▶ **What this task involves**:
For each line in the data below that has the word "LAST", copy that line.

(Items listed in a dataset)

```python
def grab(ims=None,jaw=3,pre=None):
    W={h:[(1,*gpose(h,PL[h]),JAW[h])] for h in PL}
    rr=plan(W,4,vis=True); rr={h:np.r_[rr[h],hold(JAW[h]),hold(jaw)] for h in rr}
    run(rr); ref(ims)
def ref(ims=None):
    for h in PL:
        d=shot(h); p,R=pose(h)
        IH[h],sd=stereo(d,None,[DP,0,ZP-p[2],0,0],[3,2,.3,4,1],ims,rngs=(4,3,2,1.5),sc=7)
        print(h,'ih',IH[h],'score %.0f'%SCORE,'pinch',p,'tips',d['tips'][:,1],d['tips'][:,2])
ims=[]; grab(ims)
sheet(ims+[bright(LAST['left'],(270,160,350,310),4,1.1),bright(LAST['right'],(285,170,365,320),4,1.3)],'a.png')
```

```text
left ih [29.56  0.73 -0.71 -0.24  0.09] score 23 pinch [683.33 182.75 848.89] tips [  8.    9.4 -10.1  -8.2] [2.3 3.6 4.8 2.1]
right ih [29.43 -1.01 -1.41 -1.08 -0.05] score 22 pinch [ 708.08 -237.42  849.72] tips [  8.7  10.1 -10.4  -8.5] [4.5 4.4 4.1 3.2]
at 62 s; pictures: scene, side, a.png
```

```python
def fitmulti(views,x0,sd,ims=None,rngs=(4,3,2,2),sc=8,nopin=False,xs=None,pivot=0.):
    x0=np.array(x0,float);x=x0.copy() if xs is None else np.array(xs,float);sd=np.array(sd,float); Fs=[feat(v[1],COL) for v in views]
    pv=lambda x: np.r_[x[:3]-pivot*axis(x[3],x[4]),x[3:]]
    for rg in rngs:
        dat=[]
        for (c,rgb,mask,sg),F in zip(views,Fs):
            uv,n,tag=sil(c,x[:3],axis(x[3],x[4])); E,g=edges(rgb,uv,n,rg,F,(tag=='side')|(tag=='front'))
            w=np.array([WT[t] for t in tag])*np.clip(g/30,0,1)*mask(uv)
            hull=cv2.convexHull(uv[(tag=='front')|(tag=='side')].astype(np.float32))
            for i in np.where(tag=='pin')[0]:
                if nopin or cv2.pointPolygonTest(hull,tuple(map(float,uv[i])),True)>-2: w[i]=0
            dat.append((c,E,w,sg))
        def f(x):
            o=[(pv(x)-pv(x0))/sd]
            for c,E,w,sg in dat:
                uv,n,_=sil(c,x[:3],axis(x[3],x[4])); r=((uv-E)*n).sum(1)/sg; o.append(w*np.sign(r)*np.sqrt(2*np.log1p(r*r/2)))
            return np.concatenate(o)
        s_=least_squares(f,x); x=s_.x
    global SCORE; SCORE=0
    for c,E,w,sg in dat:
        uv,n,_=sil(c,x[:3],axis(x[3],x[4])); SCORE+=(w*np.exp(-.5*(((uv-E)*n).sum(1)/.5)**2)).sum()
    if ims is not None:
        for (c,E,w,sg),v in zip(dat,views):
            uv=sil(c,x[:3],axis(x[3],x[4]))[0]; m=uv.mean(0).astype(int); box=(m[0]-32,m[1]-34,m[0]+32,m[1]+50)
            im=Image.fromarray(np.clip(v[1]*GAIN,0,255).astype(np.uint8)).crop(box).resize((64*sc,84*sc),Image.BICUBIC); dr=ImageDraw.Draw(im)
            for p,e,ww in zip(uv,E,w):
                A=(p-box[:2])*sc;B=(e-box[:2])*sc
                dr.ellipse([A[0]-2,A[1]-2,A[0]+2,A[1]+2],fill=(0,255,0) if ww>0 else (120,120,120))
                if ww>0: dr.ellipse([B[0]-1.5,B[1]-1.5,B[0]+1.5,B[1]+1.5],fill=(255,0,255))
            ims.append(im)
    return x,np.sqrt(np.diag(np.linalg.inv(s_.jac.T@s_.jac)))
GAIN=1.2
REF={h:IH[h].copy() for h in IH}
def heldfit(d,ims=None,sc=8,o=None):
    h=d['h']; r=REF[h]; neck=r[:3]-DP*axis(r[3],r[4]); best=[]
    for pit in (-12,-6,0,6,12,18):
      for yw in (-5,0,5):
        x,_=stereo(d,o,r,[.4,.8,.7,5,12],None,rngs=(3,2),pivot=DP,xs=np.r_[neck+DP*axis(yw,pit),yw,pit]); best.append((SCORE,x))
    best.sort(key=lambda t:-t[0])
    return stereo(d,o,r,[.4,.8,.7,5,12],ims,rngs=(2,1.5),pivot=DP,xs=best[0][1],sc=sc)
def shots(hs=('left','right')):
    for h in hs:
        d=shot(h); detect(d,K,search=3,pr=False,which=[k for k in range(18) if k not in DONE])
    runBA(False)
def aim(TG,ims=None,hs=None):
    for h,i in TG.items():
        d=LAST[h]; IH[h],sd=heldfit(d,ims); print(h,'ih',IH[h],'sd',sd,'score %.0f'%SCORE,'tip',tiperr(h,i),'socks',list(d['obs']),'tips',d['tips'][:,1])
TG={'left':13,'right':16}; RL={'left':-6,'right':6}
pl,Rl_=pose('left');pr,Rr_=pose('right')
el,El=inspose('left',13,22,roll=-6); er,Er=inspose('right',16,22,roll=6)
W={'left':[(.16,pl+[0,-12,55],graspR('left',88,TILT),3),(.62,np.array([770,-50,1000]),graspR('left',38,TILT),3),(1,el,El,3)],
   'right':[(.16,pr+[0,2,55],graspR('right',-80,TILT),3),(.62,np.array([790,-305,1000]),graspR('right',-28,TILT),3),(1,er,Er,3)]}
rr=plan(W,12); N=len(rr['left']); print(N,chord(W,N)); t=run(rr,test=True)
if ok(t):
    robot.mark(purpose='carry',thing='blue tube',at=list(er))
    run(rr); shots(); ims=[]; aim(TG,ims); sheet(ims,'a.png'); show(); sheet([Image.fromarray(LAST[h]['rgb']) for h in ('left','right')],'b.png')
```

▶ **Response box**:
sheet(ims+[bright(LAST['left'],(270,160,350,310),4,1.1),bright(LAST['right'],(285,170,365,320),4,1.3)],'a.png')
        d=LAST[h]; IH[h],sd=heldfit(d,ims); print(h,'ih',IH[h],'sd',sd,'score %.0f'%SCORE,'tip',tiperr(h,i),'socks',list(d['obs']),'tips',d['tips'][:,1])
    run(rr); shots(); ims=[]; aim(TG,ims); sheet(ims,'a.png'); show(); sheet([Image.fromarray(LAST[h]['rgb']) for h in ('left','right')],'b.png')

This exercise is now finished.